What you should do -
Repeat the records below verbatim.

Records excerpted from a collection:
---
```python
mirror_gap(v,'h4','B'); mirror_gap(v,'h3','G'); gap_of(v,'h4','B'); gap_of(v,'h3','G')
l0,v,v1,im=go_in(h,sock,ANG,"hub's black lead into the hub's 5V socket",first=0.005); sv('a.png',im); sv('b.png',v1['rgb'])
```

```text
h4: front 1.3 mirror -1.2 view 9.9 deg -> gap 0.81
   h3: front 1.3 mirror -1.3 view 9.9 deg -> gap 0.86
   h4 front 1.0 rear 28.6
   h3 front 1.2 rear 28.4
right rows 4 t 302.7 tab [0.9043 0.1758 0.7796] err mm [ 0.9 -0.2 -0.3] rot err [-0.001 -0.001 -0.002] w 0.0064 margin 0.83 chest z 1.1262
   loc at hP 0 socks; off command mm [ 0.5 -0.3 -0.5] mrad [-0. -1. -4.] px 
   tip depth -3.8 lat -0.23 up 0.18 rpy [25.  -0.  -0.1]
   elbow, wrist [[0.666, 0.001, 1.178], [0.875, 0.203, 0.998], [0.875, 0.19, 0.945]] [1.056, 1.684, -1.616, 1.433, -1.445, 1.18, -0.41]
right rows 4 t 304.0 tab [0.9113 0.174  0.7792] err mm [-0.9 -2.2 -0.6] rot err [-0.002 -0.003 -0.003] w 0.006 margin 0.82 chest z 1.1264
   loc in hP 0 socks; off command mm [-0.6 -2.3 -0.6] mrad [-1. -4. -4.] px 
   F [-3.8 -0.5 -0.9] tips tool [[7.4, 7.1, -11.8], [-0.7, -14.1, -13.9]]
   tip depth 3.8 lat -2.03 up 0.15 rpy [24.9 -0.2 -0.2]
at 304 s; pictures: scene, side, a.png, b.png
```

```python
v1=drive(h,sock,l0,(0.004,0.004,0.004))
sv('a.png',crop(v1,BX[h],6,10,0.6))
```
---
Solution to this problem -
```python
mirror_gap(v,'h4','B'); mirror_gap(v,'h3','G'); gap_of(v,'h4','B'); gap_of(v,'h3','G')
l0,v,v1,im=go_in(h,sock,ANG,"hub's black lead into the hub's 5V socket",first=0.005); sv('a.png',im); sv('b.png',v1['rgb'])
```

```text
h4: front 1.3 mirror -1.2 view 9.9 deg -> gap 0.81
   h3: front 1.3 mirror -1.3 view 9.9 deg -> gap 0.86
   h4 front 1.0 rear 28.6
   h3 front 1.2 rear 28.4
right rows 4 t 302.7 tab [0.9043 0.1758 0.7796] err mm [ 0.9 -0.2 -0.3] rot err [-0.001 -0.001 -0.002] w 0.0064 margin 0.83 chest z 1.1262
   loc at hP 0 socks; off command mm [ 0.5 -0.3 -0.5] mrad [-0. -1. -4.] px 
   tip depth -3.8 lat -0.23 up 0.18 rpy [25.  -0.  -0.1]
   elbow, wrist [[0.666, 0.001, 1.178], [0.875, 0.203, 0.998], [0.875, 0.19, 0.945]] [1.056, 1.684, -1.616, 1.433, -1.445, 1.18, -0.41]
right rows 4 t 304.0 tab [0.9113 0.174  0.7792] err mm [-0.9 -2.2 -0.6] rot err [-0.002 -0.003 -0.003] w 0.006 margin 0.82 chest z 1.1264
   loc in hP 0 socks; off command mm [-0.6 -2.3 -0.6] mrad [-1. -4. -4.] px 
   F [-3.8 -0.5 -0.9] tips tool [[7.4, 7.1, -11.8], [-0.7, -14.1, -13.9]]
   tip depth 3.8 lat -2.03 up 0.15 rpy [24.9 -0.2 -0.2]
at 304 s; pictures: scene, side, a.png, b.png
```

```python
v1=drive(h,sock,l0,(0.004,0.004,0.004))
sv('a.png',crop(v1,BX[h],6,10,0.6))
```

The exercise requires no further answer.